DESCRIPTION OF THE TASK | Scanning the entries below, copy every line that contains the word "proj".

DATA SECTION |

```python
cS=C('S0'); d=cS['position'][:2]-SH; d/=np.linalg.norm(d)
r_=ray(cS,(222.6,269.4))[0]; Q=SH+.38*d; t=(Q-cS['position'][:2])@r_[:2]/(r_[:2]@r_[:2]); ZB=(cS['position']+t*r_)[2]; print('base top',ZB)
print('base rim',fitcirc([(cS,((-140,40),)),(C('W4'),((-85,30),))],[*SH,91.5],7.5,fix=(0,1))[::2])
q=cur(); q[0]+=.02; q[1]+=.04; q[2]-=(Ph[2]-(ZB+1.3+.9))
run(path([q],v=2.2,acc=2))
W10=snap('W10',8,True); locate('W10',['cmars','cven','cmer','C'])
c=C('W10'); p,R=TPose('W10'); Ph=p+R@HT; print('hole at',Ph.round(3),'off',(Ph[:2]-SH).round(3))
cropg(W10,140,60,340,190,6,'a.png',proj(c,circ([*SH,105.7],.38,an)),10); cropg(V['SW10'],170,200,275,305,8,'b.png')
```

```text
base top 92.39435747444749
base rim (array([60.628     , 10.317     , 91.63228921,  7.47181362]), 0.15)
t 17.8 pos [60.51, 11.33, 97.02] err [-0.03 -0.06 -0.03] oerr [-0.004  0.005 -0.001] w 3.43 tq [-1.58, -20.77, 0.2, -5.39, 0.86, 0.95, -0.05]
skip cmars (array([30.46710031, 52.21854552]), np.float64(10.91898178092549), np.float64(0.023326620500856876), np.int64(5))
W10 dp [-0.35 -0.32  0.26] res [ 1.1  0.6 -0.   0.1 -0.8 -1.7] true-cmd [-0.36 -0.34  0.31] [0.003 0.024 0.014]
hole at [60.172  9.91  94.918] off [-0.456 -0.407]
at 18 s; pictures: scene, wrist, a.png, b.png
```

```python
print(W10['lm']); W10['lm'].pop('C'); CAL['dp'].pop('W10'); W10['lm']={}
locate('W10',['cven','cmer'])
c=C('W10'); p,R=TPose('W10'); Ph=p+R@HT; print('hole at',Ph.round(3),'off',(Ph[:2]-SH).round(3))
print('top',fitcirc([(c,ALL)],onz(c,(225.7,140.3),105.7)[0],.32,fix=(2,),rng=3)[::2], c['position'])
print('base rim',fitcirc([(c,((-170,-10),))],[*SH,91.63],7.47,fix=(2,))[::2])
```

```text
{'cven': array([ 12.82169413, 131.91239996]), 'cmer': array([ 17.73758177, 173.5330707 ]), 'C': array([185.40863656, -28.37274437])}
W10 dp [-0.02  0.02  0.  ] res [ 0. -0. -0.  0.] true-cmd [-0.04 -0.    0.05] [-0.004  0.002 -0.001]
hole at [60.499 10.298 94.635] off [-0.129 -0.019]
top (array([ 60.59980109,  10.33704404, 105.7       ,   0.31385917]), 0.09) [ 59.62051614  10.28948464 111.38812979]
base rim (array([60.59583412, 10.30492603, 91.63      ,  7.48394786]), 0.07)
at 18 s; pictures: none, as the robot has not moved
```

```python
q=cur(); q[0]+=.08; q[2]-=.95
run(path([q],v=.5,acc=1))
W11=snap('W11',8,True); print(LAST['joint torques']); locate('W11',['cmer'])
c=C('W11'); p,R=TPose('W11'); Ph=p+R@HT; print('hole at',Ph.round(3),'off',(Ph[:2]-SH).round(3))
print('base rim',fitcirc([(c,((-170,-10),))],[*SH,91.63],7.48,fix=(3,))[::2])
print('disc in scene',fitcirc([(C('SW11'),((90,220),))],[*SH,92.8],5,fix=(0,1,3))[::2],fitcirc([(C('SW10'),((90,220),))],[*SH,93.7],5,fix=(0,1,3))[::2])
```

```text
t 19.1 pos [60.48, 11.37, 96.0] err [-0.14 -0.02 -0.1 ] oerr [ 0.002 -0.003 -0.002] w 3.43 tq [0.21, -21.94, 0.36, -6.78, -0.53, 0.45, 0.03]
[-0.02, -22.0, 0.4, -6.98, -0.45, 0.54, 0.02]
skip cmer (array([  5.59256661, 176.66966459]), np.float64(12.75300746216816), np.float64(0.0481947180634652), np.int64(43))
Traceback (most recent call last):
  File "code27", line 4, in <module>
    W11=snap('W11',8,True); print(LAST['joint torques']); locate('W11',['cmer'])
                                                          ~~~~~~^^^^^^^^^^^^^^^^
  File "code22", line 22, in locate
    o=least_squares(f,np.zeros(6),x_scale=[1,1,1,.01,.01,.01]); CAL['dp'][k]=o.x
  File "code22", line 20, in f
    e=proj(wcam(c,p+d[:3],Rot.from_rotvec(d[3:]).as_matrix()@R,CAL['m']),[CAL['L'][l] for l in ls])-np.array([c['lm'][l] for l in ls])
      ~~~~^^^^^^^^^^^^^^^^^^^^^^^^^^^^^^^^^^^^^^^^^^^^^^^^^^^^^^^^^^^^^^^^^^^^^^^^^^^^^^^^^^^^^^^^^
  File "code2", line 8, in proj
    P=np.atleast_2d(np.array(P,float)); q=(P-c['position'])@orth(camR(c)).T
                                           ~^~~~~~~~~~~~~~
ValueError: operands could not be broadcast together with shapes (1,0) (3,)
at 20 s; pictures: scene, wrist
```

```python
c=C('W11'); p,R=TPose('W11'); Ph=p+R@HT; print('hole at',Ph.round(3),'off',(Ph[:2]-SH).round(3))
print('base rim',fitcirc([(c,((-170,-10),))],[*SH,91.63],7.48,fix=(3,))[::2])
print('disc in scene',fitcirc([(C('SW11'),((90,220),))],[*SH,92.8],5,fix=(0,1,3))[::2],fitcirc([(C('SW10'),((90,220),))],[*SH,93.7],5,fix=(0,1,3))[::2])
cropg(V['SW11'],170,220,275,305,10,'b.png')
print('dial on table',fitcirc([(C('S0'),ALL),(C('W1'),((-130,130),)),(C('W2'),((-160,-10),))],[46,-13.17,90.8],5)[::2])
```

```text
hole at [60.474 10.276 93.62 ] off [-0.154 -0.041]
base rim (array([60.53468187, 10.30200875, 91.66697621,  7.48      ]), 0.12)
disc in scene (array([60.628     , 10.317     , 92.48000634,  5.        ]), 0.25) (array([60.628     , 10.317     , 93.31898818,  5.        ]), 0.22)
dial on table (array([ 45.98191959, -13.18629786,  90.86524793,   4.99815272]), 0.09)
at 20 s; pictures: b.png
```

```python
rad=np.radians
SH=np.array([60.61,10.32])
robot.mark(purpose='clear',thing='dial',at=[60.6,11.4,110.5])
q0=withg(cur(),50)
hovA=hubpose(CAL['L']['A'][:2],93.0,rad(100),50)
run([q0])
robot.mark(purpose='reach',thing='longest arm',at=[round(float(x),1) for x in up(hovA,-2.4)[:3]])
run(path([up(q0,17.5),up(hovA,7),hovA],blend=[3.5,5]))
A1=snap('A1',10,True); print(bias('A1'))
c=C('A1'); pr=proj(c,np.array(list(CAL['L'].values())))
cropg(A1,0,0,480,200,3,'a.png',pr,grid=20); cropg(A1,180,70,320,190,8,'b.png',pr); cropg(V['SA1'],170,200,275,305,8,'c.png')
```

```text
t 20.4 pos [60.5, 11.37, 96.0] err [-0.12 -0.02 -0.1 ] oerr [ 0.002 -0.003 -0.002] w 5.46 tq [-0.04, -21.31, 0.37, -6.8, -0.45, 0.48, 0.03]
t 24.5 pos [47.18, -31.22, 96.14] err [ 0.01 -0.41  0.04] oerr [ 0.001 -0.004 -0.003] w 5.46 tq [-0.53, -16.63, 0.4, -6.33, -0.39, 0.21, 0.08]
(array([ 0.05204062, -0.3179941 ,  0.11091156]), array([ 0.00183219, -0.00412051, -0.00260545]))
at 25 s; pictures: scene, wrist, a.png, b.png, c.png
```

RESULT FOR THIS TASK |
cropg(W10,140,60,340,190,6,'a.png',proj(c,circ([*SH,105.7],.38,an)),10); cropg(V['SW10'],170,200,275,305,8,'b.png')
    e=proj(wcam(c,p+d[:3],Rot.from_rotvec(d[3:]).as_matrix()@R,CAL['m']),[CAL['L'][l] for l in ls])-np.array([c['lm'][l] for l in ls])
  File "code2", line 8, in proj
c=C('A1'); pr=proj(c,np.array(list(CAL['L'].values())))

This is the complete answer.